Friday, February 12, 2016

2016 Feb 12th

What would I do without Mona Charen? She is a gift I could not invent because no one would believe an apparently well educated person could make the comments she does…but she does! Today she blasts away at both Bernie Sanders and Donald Trump. When you are shaky on the issues, resort to name calling; thus Sanders is an “inane socialist demagogue.” Apparently not satisfied with “socialist,” she subsequently calls him “Bolshie Bernie;” the alliteration just too compelling for her to ignore it.

Charen is a bit more accurate with her characterization of Donald Trump as a “foul mouthed nationalist demagogue.” I would have chosen xenophobic over nationalist, but perhaps Charen figured that many of her readers would be too lazy to look up Xenophobic. Demagogue is a better choice for Trump’s followers than for Bernie’s. Bernie’s strongest appeal is to the young, particularly college students. College students are hardly the common people demagogues are supposed to go after. Trump appeals to an older, less well educated cohort and those folks more closely align with the common people whom Charen believes will succumb to demagoguery.

Not satisfied with Bernie bashing, Charen takes a shot at Hilary Clinton when she claims that “Madame Defarge enjoyed a good shakeup herself.” My goodness, if Charen is comparing Madame Defarge to Hillary Clinton she should re-read The Tale of Two Cities and re-check Mrs. Clinton’s net worth! Charen also claims that Sanders is “channeling the late Hugo Chavez in advocating a 15 dollar an hour minimum wage.” Charen may not know it but that is already the minimum wage for City employees in Portland, Oregon.

One of the curiosities of our culture is that the American taxpayer actually subsidizes the massive income of the richest family in America. I’m sure that Charen prefers not to discuss the fact that Walmart, the gigantic cash cow that the Walton family regularly milks, pays some of its employees a wage so low that the wage earner is eligible for a tax payer paid subsidy. Indeed the new employee in several corporations receive instructions in how to apply for a taxpayer funded subsidy when they are hired; nothing much about that in Charen’s column.

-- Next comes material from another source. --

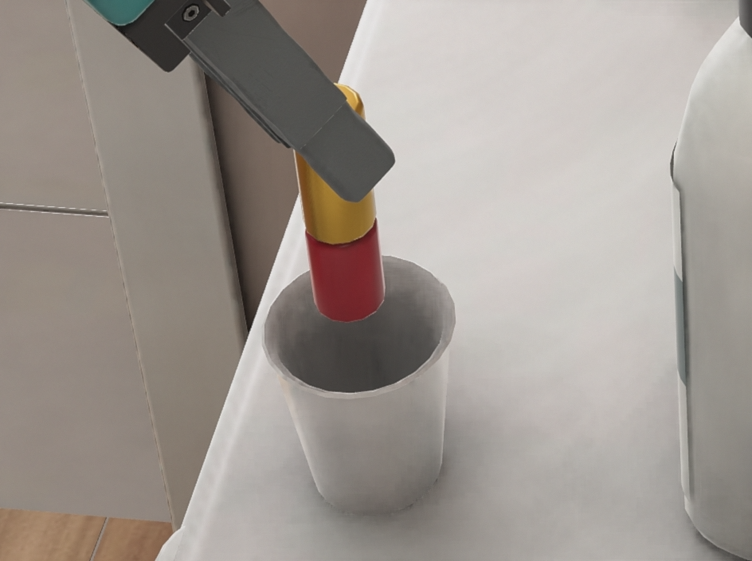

Charen then goes on to defend the major banks, those poor folks who must deal with massive regulations. Now it seems that they have not really been regulated enough. Mona Charen fails to mention that these banks have been fined about a quarter of a trillion dollars for their part in the near collapse of our monetary system. Of course according to Charen these banks were just trying to make a profit. Perhaps they tried a little too hard.